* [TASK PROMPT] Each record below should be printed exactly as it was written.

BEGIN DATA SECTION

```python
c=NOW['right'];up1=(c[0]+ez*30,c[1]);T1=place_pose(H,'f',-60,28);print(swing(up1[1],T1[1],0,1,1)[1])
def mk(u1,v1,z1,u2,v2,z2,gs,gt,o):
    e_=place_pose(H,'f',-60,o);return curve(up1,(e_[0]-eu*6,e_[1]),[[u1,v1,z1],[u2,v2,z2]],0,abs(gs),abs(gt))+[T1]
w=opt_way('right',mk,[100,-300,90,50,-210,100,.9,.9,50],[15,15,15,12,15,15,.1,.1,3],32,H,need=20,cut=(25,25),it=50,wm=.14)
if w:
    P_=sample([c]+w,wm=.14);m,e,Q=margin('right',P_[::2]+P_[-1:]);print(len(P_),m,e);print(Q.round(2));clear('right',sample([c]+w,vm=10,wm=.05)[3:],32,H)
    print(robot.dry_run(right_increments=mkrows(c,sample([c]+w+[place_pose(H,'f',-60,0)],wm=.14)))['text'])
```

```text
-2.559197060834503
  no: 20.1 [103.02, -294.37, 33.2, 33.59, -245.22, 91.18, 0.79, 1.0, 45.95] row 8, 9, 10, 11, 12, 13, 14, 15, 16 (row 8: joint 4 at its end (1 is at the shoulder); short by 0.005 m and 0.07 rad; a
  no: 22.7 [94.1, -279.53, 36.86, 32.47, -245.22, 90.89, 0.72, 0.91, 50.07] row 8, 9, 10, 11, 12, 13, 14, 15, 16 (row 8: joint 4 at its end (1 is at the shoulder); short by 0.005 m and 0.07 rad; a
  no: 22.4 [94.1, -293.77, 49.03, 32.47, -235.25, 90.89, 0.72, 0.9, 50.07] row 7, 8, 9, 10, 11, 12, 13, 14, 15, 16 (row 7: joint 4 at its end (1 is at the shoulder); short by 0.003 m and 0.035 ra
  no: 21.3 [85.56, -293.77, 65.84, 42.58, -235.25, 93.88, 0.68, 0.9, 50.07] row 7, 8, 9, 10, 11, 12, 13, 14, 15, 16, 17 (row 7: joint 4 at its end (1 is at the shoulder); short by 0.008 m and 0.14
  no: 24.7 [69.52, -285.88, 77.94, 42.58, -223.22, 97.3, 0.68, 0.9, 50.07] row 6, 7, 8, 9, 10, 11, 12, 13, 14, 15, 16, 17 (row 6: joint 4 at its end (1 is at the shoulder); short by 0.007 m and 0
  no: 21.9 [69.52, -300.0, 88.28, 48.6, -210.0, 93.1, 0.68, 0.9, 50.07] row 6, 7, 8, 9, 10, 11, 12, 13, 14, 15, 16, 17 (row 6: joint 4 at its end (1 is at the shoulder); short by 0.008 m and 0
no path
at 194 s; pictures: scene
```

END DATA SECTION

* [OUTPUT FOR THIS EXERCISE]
```python
c=NOW['right'];up1=(c[0]+ez*30,c[1]);T1=place_pose(H,'f',-60,28);print(swing(up1[1],T1[1],0,1,1)[1])
def mk(u1,v1,z1,u2,v2,z2,gs,gt,o):
    e_=place_pose(H,'f',-60,o);return curve(up1,(e_[0]-eu*6,e_[1]),[[u1,v1,z1],[u2,v2,z2]],0,abs(gs),abs(gt))+[T1]
w=opt_way('right',mk,[100,-300,90,50,-210,100,.9,.9,50],[15,15,15,12,15,15,.1,.1,3],32,H,need=20,cut=(25,25),it=50,wm=.14)
if w:
    P_=sample([c]+w,wm=.14);m,e,Q=margin('right',P_[::2]+P_[-1:]);print(len(P_),m,e);print(Q.round(2));clear('right',sample([c]+w,vm=10,wm=.05)[3:],32,H)
    print(robot.dry_run(right_increments=mkrows(c,sample([c]+w+[place_pose(H,'f',-60,0)],wm=.14)))['text'])
```

```text
-2.559197060834503
  no: 20.1 [103.02, -294.37, 33.2, 33.59, -245.22, 91.18, 0.79, 1.0, 45.95] row 8, 9, 10, 11, 12, 13, 14, 15, 16 (row 8: joint 4 at its end (1 is at the shoulder); short by 0.005 m and 0.07 rad; a
  no: 22.7 [94.1, -279.53, 36.86, 32.47, -245.22, 90.89, 0.72, 0.91, 50.07] row 8, 9, 10, 11, 12, 13, 14, 15, 16 (row 8: joint 4 at its end (1 is at the shoulder); short by 0.005 m and 0.07 rad; a
  no: 22.4 [94.1, -293.77, 49.03, 32.47, -235.25, 90.89, 0.72, 0.9, 50.07] row 7, 8, 9, 10, 11, 12, 13, 14, 15, 16 (row 7: joint 4 at its end (1 is at the shoulder); short by 0.003 m and 0.035 ra
  no: 21.3 [85.56, -293.77, 65.84, 42.58, -235.25, 93.88, 0.68, 0.9, 50.07] row 7, 8, 9, 10, 11, 12, 13, 14, 15, 16, 17 (row 7: joint 4 at its end (1 is at the shoulder); short by 0.008 m and 0.14
  no: 24.7 [69.52, -285.88, 77.94, 42.58, -223.22, 97.3, 0.68, 0.9, 50.07] row 6, 7, 8, 9, 10, 11, 12, 13, 14, 15, 16, 17 (row 6: joint 4 at its end (1 is at the shoulder); short by 0.007 m and 0
  no: 21.9 [69.52, -300.0, 88.28, 48.6, -210.0, 93.1, 0.68, 0.9, 50.07] row 6, 7, 8, 9, 10, 11, 12, 13, 14, 15, 16, 17 (row 6: joint 4 at its end (1 is at the shoulder); short by 0.008 m and 0
no path
at 194 s; pictures: scene
```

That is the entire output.